Webinar

15
Jul
Global insurance experiences to increase small-scale aquaculture resilience

Friday, July 15, 2022

9.00 am Rome, 10.00 am Nairobi, 12.30 pm Delhi, 2.00 pm Bangkok, 3.00 pm Manila

While the demand for food and source of protein continues to increase with the worlds growing population, expected to reach 9.6 billion people by 2050. There is significant contribution of fish and fishery products towards the supply of daily intake of animal protein in several developing economies. According to FAO estimated global fish production accounted for 179 million tonnes in 2018 of which 46 percent (82.1 million tonnes) came from aquaculture. Over the past decade from 2008-2018 in terms of production, aquaculture has shown considerable growth and an increase by 56 percent for the  same period. By 2018 aquaculture production has attained a record production of 114.5 million tonnes (SOFIA,FAO 2020). It is a growing sector and often a thriving business which has taken a significant leap forward and remains the fastest animal food-producing sector in the world.

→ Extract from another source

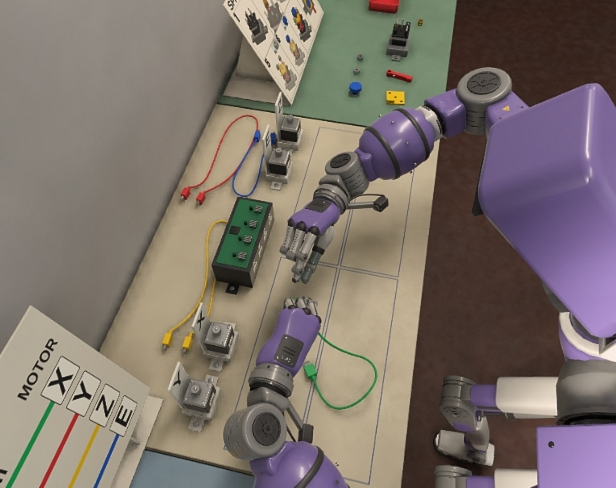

World over aquaculture is mostly practiced by small-scale fish farmers or producers. It not only enhances the quality of life for small-scale fish farmer households but also contributes to the social and economic inclusion for some of the vulnerable and marginalized people in the world. However, aquaculture farmers face several risks that can threaten their production, incomes, and their consumption. Farmers can generally cope with small and recurrent risks by adopting best management practices and self-insurance tools such as savings and contingent credit, yet they are often not able to manage the less frequent but more severe losses resulting from diseases, theft, predation, floods and water shortages, storms, cyclones, typhoons and climate change induced perils such as warming of the waters, coupled with deterioration of water quality. Thus, when fish farmers suffer from disastrous crop losses, the entire value chain is affected. Losses can affect the entire economy, especially if aquaculture products are important export commodities for the country.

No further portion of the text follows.